Ensuite, parce que l'Entre-deux-Guerres, c'est la période de la lutte pour l'émancipation, pour le droit de vote, tout simplement pour avoir le droit à la parole. Engagé ne veut pas dire qu'on oublie d'être critique, et Gilles Laporte n'oublie pas de rappeler que les milieux progressistes en politique, restaient fermés aux femmes, tout comme la franc-maçonnerie... Entre les discours et les actes...
Mais, plus précisément, chaque personnage féminin, exception faite de Rose-Victoire, âgée, désormais, et qui a fait de son mieux en son temps, va, au cours de ces trois décennies, prendre son destin en main et rompre avec le déterminisme social imposé aux femmes. Mais elles vont le faire chacune à leur façon, en fonction de leur caractère, de leur position sociale, etc. Chacune y cherchant, y gagnant, même, peut-être, sa liberté.
Mathilde, je l'ai évoquée, va rester dans la droite ligne qu'elle s'est fixée, enseignant avant tout, parce que les générations futures décideront des changements, des évolutions... Mais ce travail discret est évidemment bien loin d'être inutile, toutes les Mathilde du pays faisant sans doute la même chose au même moment. Une goutte d'eau pour former des fleuves...

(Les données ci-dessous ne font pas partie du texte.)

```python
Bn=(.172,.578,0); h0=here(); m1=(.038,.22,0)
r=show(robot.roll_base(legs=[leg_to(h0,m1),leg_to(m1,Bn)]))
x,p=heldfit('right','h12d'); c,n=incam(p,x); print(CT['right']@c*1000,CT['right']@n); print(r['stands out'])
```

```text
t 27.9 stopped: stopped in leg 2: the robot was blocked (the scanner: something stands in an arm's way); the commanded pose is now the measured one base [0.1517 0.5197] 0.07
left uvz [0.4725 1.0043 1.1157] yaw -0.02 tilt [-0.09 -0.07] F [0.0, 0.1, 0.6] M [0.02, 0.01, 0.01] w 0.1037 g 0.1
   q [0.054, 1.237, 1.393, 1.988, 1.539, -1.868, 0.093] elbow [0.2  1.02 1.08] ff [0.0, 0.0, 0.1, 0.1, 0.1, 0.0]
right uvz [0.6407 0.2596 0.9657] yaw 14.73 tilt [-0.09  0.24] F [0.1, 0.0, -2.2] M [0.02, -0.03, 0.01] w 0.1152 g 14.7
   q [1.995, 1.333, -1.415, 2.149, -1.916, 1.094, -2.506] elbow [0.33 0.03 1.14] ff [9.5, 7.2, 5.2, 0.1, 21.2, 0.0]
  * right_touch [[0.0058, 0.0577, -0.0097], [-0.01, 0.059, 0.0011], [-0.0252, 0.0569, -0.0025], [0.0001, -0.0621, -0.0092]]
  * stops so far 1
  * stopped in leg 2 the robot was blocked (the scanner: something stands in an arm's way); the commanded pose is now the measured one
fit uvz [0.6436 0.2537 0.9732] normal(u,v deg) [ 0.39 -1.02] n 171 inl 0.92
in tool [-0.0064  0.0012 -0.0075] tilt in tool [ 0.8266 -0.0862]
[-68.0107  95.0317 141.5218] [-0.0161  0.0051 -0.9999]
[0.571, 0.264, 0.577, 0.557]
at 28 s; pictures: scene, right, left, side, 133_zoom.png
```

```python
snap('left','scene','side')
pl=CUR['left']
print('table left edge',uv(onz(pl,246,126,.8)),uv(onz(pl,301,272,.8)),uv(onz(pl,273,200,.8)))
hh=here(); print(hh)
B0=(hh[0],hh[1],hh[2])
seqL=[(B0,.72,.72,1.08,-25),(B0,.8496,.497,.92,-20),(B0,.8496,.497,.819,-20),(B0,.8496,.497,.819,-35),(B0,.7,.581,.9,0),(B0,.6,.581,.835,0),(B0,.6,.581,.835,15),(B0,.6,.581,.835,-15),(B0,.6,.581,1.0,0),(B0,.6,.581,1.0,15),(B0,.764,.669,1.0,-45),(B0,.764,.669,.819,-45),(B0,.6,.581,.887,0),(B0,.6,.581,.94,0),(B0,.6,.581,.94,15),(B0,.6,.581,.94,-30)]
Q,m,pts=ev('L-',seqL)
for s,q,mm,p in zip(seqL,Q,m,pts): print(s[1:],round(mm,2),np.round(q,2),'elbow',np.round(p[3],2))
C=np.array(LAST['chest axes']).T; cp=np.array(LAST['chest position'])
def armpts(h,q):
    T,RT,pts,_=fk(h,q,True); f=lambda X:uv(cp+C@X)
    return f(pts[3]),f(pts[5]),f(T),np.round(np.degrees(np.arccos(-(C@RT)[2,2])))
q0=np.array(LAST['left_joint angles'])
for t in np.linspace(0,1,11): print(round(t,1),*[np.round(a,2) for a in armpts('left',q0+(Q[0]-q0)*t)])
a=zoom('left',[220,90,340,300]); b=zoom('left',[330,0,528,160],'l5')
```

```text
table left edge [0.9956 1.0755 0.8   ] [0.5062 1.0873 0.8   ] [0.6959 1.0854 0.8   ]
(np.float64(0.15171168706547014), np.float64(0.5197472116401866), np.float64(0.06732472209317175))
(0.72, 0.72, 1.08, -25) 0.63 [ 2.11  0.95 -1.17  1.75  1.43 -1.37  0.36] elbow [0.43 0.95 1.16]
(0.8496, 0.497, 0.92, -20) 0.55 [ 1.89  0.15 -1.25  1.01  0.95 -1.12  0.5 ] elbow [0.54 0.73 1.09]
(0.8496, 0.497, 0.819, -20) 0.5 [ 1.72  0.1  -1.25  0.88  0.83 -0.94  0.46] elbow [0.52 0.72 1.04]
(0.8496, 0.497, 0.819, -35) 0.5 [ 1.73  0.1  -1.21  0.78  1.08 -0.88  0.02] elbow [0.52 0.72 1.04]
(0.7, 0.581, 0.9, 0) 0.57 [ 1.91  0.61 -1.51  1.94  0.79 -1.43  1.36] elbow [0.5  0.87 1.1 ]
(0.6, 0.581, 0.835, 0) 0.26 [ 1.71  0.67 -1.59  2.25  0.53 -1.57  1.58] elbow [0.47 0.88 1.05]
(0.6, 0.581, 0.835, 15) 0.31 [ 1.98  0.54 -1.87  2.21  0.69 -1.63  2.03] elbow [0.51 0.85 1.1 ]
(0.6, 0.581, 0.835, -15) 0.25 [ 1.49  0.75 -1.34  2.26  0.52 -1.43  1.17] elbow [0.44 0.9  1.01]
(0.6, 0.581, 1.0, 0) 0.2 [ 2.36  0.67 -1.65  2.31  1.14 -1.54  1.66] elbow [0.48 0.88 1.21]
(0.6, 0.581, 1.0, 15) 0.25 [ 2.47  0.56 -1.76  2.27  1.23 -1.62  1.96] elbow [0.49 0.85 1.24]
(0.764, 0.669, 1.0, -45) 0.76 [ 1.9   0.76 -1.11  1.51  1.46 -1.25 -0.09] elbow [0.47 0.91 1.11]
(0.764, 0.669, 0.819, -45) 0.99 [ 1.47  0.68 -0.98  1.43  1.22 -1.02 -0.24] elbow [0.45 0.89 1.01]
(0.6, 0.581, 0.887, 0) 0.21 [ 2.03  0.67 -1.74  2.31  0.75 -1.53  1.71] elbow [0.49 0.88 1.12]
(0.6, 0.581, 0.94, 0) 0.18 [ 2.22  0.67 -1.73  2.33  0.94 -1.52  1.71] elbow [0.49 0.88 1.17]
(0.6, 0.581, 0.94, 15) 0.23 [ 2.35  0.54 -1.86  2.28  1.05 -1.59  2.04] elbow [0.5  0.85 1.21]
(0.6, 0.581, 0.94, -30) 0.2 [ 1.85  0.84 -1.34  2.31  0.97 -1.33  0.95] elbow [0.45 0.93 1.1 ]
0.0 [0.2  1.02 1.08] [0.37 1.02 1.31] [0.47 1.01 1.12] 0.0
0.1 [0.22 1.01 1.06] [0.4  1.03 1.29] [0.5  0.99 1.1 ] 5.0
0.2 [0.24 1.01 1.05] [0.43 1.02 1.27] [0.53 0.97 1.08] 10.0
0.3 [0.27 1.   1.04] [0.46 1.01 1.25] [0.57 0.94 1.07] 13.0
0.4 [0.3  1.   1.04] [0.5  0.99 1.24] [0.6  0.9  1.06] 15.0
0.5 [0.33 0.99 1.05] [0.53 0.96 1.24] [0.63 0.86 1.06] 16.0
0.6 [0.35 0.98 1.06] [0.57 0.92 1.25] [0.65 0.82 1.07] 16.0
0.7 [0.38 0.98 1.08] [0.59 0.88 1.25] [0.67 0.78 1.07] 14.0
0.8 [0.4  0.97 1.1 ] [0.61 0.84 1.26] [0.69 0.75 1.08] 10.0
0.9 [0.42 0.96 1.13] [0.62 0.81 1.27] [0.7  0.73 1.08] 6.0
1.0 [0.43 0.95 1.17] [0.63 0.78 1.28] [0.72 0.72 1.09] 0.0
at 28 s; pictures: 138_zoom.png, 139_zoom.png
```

J'ai aussi parlé de Jeanne, la garçonne, ce qui choque, surtout dans cette région rurale des Vosges. Une femme aux cheveux courts, maquillée outrageusement, qui fume, portent des vêtements à la mode... Restée seule en Lorraine lorsque Jules est nommé en Allemagne, elle affiche ouvertement sa position de femme libre par cette adhésion à ce style de vie.
Alix aussi, et c'est peut-être le plus surprenant, va aussi se rebeller. Oh, c'est assez feutré, ce n'est pas une remise en cause de ses origines aristocratiques, un reniement de son nom de jeune fille... En revanche, c'est une rébellion franche contre son mari, les idées qu'il professe, les engagements qu'il fait en brandissant ce nom à particule qui n'est pourtant pas le sien... Bref, par rejet de l'arrivisme nauséabond de Victor, elle choisira de s'engager dans une vie bien différente de celle qu'elle a toujours connue... Et loin de la Lorraine...
Enfin, Louise... Ah... Difficile de vous parler d'elle, je ne veux pas trop en dire sur cette destinée précise... Pourtant, elle aussi va accepter de prendre des risques. D'abord, en suivant Mathilde, qui va la faire sortir de son cocon familial, auprès d'un père sans doute attachant, mais à la grande gueule et à la main parfois leste...
Ensuite, en prenant sa vie en main, se trouvant un travail à Epinal, la ville, vue de Gemmelaincourt, et y faisant son trou. Mais, des choix, et des plus difficiles, elle ne va ensuite cesser d'en faire, choisissant, malgré elle, des chemins tortueux... Je ne vous le cacherais pas, c'est le personnage qui m'a le plus touché, bouleversé dans ce roman. Il y a tant de courage et d'amour dans ce qu'elle fait... Elle sera la catalyseur de tant de violences aussi... Bref, je ne sais pas quoi vous dire de plus... Louise, tout simplement.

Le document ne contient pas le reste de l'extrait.